Não dá para ser mais convencional do que isso. Nem o merchandising no Pânico consegue ser tão convencional.

Recapitulando: Temos conteúdo original, veiculado no YouTube, auge da Web 2.0, financiado pelo mesmo modelo de monetização da televisão dos anos 50.

O vídeo acima, com 5 meses de idade teve 11.940.435 de visualizações.

Você acha que o Burguer King não está CAGANDO por não ter “inovado” na publicidade, por seguir um modelo de quase 60 anos de idade, por parecer, aos olhos dos publicitários modernosos um Sabonete Eucalol ou algo assim?

A resposta correta seria “Eu tive 12 milhões de exibições do meu comercial, e você?”

Quantas iniciativas modernas, inovadoras, estilosas conseguem números assim?

Notem, estamos falando de UM vídeo.
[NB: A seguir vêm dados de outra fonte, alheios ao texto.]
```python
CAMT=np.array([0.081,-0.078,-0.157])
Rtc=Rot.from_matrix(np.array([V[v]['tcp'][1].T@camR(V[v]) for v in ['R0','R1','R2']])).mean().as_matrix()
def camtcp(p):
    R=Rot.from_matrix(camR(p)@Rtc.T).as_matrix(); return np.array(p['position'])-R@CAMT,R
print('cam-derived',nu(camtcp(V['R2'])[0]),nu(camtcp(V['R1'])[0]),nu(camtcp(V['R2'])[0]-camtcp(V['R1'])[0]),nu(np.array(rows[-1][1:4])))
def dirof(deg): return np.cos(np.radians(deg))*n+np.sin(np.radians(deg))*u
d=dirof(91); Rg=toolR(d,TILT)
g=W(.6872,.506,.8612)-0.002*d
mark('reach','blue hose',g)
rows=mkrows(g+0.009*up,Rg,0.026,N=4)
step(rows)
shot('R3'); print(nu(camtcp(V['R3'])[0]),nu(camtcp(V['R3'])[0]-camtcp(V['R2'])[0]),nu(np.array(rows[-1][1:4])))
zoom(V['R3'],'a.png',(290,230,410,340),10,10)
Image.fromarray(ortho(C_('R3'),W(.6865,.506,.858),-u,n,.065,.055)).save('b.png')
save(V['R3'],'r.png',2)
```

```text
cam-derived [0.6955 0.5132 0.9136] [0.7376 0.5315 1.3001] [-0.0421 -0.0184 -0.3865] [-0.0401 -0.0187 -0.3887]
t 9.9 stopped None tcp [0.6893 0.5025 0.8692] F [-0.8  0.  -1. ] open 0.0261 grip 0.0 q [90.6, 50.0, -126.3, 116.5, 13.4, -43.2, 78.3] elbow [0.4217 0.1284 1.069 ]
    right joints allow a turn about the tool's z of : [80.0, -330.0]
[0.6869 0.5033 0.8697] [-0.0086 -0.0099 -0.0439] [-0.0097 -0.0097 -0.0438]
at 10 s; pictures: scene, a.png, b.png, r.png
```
O pacote com o Google prevê 50, e já há 23 no canal do projeto. O menos visitado, lançado 5 dias atrás, tem 500 mil visualizações.

O melhor de todos, Macacos Falam Sobre Religião, tem 1,3 milhão de visualizações.
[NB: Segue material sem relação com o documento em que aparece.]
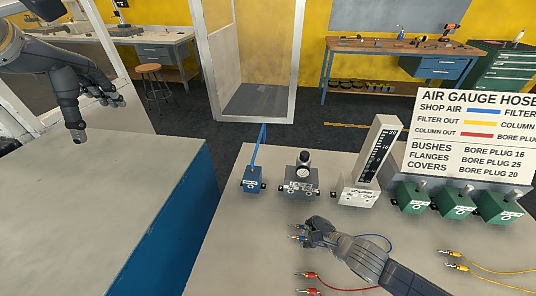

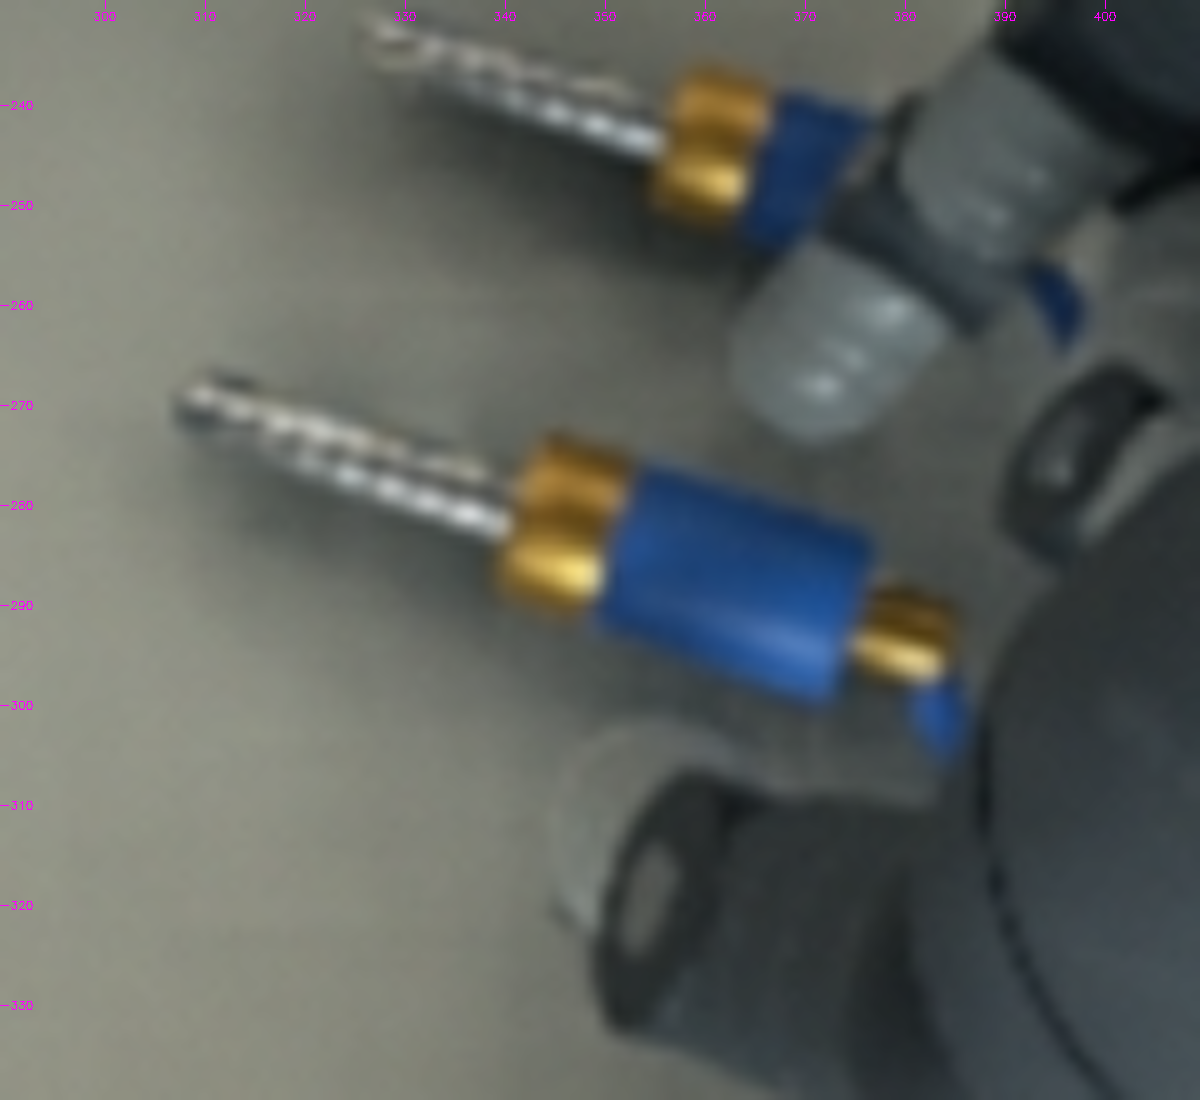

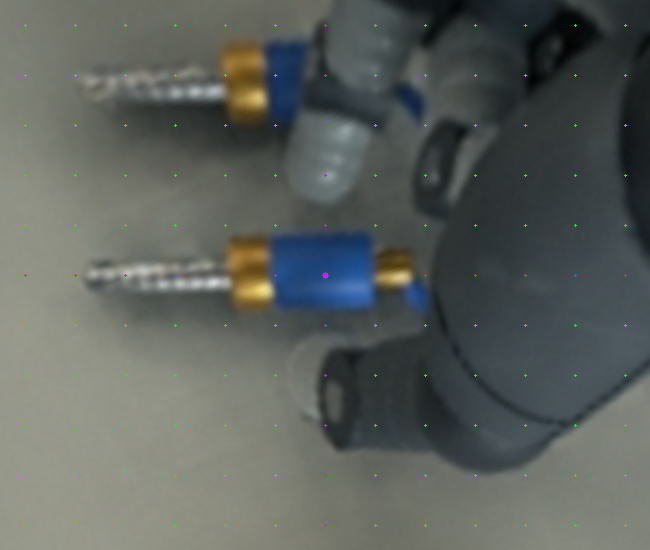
Qual a lição que tiramos daqui?

Simples: Inovar é legal mas algumas vezes o foco fica todo na inovação, nos perdemos e esquecemos que não adianta inovar sem ter conteúdo. Eu prefiro um vídeo convencional com um puta conteúdo e que seja visualizado 12 milhões de vezes, a um conceito revolucionário, inovador, genial mas que eu não tenha idéia de como transformar em bufunfa.
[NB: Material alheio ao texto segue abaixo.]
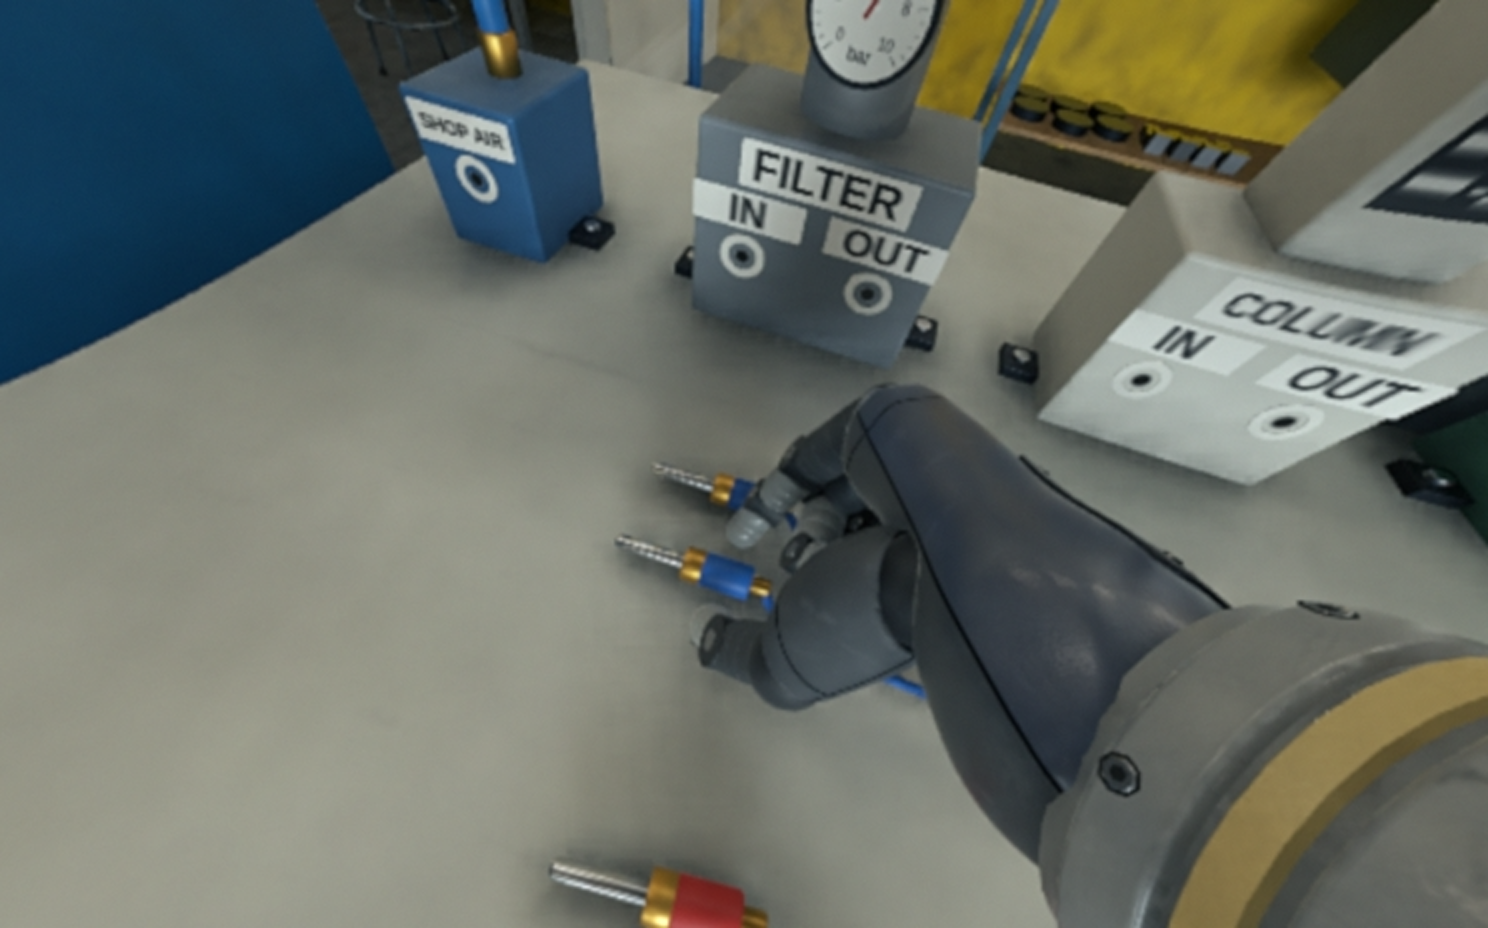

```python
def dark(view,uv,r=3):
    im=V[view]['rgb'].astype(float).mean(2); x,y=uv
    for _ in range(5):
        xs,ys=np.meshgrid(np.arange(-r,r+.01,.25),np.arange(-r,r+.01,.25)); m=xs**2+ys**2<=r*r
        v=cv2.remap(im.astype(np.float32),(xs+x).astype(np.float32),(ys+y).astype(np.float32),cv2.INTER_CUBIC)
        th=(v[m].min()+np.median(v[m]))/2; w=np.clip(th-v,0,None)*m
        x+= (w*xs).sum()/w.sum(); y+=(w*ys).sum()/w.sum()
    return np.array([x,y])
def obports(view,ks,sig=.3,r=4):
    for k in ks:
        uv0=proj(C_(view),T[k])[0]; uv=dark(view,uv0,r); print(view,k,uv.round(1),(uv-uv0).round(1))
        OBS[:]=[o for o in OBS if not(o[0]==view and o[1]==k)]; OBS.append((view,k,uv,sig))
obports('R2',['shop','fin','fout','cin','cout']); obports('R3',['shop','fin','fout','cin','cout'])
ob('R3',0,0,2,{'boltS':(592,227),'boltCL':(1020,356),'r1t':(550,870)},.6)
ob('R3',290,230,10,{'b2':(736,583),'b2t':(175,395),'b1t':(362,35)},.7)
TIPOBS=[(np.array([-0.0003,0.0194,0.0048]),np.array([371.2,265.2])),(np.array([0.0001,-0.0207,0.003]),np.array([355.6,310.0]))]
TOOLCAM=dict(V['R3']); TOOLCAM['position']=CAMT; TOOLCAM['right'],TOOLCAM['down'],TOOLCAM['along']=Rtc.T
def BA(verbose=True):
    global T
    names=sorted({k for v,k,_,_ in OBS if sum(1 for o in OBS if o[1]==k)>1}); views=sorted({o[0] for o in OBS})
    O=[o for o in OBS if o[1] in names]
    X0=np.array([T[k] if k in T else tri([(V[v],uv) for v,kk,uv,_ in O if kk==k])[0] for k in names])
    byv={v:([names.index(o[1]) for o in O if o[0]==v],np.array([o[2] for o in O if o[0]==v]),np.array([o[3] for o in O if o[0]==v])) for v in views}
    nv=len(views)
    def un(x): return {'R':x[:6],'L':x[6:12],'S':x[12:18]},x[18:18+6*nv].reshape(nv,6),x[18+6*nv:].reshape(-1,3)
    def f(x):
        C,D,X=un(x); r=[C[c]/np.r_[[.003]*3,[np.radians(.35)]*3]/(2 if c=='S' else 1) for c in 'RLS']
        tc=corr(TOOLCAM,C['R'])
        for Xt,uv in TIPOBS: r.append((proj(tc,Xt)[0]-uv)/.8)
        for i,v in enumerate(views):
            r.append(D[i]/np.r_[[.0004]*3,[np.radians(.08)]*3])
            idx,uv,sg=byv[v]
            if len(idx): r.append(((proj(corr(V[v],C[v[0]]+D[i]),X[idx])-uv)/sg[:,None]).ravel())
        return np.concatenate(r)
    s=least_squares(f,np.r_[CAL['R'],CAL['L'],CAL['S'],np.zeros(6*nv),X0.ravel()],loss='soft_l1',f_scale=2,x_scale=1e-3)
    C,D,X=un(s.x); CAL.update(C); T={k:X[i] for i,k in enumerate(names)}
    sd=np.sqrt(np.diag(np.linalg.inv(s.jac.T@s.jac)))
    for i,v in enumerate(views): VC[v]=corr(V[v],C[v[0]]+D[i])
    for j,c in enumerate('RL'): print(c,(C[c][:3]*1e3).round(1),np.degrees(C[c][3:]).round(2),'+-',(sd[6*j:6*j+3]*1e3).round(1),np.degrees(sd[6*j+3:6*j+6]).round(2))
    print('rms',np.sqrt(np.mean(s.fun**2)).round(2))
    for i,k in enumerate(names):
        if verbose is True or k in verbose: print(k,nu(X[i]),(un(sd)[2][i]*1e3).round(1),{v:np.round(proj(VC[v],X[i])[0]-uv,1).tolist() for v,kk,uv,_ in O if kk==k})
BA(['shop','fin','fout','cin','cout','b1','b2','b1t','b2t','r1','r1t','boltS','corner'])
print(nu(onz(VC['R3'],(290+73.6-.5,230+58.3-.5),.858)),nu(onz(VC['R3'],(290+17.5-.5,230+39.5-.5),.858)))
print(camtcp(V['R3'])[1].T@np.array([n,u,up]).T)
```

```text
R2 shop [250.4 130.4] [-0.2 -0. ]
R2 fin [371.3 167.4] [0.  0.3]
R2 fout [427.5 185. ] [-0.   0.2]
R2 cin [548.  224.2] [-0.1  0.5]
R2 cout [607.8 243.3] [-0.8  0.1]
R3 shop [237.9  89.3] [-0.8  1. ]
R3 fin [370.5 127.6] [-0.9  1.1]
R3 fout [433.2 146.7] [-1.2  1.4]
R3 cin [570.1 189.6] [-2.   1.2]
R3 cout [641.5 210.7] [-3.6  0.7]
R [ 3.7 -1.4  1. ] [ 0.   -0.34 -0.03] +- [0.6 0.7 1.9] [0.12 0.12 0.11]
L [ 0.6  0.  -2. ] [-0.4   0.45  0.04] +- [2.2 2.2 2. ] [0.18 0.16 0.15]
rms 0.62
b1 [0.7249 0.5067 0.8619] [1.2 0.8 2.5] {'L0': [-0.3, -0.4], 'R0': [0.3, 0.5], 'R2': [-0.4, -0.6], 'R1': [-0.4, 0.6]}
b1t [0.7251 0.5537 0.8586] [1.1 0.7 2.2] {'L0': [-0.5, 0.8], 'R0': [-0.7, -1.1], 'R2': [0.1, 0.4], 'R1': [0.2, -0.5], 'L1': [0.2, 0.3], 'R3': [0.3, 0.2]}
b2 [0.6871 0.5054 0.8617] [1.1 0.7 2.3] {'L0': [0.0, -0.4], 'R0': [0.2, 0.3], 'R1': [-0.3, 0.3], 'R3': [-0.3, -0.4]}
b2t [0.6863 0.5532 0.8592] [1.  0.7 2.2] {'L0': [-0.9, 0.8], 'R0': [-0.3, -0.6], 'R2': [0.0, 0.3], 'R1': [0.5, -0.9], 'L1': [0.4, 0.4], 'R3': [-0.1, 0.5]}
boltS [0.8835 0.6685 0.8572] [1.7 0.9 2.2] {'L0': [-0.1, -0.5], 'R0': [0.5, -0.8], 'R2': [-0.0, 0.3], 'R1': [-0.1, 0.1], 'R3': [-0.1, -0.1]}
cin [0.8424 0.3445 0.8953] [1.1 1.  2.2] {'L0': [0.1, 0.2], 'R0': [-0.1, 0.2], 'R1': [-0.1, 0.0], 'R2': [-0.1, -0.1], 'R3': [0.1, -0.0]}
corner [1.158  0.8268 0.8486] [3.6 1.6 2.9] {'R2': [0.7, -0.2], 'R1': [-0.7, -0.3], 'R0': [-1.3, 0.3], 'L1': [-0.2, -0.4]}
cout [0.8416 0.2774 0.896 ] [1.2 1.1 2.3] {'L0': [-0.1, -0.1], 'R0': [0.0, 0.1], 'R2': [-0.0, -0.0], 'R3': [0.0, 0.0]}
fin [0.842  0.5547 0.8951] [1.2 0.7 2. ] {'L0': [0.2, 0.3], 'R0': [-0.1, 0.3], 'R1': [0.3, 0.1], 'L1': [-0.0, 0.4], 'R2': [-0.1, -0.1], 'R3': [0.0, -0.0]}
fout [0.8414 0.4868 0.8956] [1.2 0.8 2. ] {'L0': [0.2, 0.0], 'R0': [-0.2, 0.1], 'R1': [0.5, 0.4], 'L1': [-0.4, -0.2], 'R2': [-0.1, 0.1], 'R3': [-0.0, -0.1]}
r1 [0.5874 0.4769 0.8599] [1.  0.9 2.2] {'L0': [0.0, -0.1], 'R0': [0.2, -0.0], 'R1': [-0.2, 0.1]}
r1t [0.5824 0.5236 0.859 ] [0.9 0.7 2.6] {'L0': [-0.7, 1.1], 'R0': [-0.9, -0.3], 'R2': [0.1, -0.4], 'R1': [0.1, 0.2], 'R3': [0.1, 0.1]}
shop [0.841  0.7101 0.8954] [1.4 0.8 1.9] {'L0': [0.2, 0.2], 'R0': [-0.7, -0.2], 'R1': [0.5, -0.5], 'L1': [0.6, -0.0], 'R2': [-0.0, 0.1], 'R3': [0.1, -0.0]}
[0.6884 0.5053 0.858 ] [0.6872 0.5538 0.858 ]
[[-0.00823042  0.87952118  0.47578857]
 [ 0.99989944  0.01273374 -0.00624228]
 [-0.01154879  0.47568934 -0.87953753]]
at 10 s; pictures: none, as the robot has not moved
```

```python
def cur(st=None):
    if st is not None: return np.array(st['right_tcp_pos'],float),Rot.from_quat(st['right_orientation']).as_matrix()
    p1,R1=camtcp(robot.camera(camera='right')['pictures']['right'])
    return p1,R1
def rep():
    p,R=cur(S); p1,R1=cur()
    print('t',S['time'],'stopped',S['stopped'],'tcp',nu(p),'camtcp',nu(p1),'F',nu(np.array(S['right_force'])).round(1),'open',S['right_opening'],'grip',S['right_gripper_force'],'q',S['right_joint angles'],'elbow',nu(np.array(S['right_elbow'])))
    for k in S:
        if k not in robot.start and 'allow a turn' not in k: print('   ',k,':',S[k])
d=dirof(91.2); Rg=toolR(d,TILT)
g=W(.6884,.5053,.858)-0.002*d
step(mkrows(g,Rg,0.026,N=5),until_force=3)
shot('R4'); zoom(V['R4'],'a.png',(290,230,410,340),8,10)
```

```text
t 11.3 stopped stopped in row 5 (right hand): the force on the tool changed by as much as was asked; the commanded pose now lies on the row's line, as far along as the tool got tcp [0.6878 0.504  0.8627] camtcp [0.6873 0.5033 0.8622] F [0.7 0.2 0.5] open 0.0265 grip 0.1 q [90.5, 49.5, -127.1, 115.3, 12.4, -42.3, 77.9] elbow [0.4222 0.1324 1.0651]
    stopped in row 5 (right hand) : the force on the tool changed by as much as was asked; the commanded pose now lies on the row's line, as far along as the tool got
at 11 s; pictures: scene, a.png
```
Principalmente, só porque uma idéia é antiga, não quer dizer que esteja obsoleta. Aplicar conceitos de patrocínio dos anos 1950 na Internet do Século XXI não tem nada de genial. Genial é perceber que o pessoal que vai te chamar de velho, arcaico, conservador e inimigo da inovação não paga seu aluguel.

Leia Também:

  • É isso e ponto! Certíssimo seu ponto de vista, mesmo se não tivesse o adendo da bufunfa.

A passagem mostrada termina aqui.